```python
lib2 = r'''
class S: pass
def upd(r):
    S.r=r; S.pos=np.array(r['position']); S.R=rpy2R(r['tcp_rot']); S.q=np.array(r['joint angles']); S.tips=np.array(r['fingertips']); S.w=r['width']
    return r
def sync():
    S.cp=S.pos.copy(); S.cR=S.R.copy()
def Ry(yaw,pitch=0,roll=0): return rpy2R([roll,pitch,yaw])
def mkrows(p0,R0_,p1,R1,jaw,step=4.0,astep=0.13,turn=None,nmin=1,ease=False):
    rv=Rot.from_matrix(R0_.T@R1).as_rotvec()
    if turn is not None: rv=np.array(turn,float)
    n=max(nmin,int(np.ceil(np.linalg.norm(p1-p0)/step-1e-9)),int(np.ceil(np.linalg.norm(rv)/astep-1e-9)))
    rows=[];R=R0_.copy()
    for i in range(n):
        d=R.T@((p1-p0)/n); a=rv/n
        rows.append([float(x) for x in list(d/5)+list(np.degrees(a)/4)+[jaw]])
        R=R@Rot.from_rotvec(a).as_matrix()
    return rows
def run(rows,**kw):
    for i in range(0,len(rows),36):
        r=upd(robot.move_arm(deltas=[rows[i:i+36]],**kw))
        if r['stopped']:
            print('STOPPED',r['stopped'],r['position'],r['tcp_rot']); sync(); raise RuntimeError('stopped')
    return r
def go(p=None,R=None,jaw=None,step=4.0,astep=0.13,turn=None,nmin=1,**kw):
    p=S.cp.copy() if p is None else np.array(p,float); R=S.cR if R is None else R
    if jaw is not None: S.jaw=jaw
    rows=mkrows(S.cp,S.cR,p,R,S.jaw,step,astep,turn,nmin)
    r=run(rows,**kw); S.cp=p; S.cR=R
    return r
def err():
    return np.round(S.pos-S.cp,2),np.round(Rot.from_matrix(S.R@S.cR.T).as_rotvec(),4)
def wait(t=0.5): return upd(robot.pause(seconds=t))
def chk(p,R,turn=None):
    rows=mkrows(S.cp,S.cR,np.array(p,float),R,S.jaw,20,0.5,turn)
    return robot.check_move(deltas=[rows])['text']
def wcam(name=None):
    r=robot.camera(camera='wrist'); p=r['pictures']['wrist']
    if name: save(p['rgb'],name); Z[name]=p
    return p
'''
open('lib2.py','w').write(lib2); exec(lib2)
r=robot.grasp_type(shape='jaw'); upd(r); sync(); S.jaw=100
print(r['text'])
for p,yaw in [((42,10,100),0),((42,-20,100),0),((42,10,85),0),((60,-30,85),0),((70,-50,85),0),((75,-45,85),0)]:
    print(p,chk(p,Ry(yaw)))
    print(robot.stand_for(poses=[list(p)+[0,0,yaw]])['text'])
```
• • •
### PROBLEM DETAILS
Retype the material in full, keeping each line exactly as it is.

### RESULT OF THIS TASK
```python
lib2 = r'''
class S: pass
def upd(r):
    S.r=r; S.pos=np.array(r['position']); S.R=rpy2R(r['tcp_rot']); S.q=np.array(r['joint angles']); S.tips=np.array(r['fingertips']); S.w=r['width']
    return r
def sync():
    S.cp=S.pos.copy(); S.cR=S.R.copy()
def Ry(yaw,pitch=0,roll=0): return rpy2R([roll,pitch,yaw])
def mkrows(p0,R0_,p1,R1,jaw,step=4.0,astep=0.13,turn=None,nmin=1,ease=False):
    rv=Rot.from_matrix(R0_.T@R1).as_rotvec()
    if turn is not None: rv=np.array(turn,float)
    n=max(nmin,int(np.ceil(np.linalg.norm(p1-p0)/step-1e-9)),int(np.ceil(np.linalg.norm(rv)/astep-1e-9)))
    rows=[];R=R0_.copy()
    for i in range(n):
        d=R.T@((p1-p0)/n); a=rv/n
        rows.append([float(x) for x in list(d/5)+list(np.degrees(a)/4)+[jaw]])
        R=R@Rot.from_rotvec(a).as_matrix()
    return rows
def run(rows,**kw):
    for i in range(0,len(rows),36):
        r=upd(robot.move_arm(deltas=[rows[i:i+36]],**kw))
        if r['stopped']:
            print('STOPPED',r['stopped'],r['position'],r['tcp_rot']); sync(); raise RuntimeError('stopped')
    return r
def go(p=None,R=None,jaw=None,step=4.0,astep=0.13,turn=None,nmin=1,**kw):
    p=S.cp.copy() if p is None else np.array(p,float); R=S.cR if R is None else R
    if jaw is not None: S.jaw=jaw
    rows=mkrows(S.cp,S.cR,p,R,S.jaw,step,astep,turn,nmin)
    r=run(rows,**kw); S.cp=p; S.cR=R
    return r
def err():
    return np.round(S.pos-S.cp,2),np.round(Rot.from_matrix(S.R@S.cR.T).as_rotvec(),4)
def wait(t=0.5): return upd(robot.pause(seconds=t))
def chk(p,R,turn=None):
    rows=mkrows(S.cp,S.cR,np.array(p,float),R,S.jaw,20,0.5,turn)
    return robot.check_move(deltas=[rows])['text']
def wcam(name=None):
    r=robot.camera(camera='wrist'); p=r['pictures']['wrist']
    if name: save(p['rgb'],name); Z[name]=p
    return p
'''
open('lib2.py','w').write(lib2); exec(lib2)
r=robot.grasp_type(shape='jaw'); upd(r); sync(); S.jaw=100
print(r['text'])
for p,yaw in [((42,10,100),0),((42,-20,100),0),((42,10,85),0),((60,-30,85),0),((70,-50,85),0),((75,-45,85),0)]:
    print(p,chk(p,Ry(yaw)))
    print(robot.stand_for(poses=[list(p)+[0,0,yaw]])['text'])
```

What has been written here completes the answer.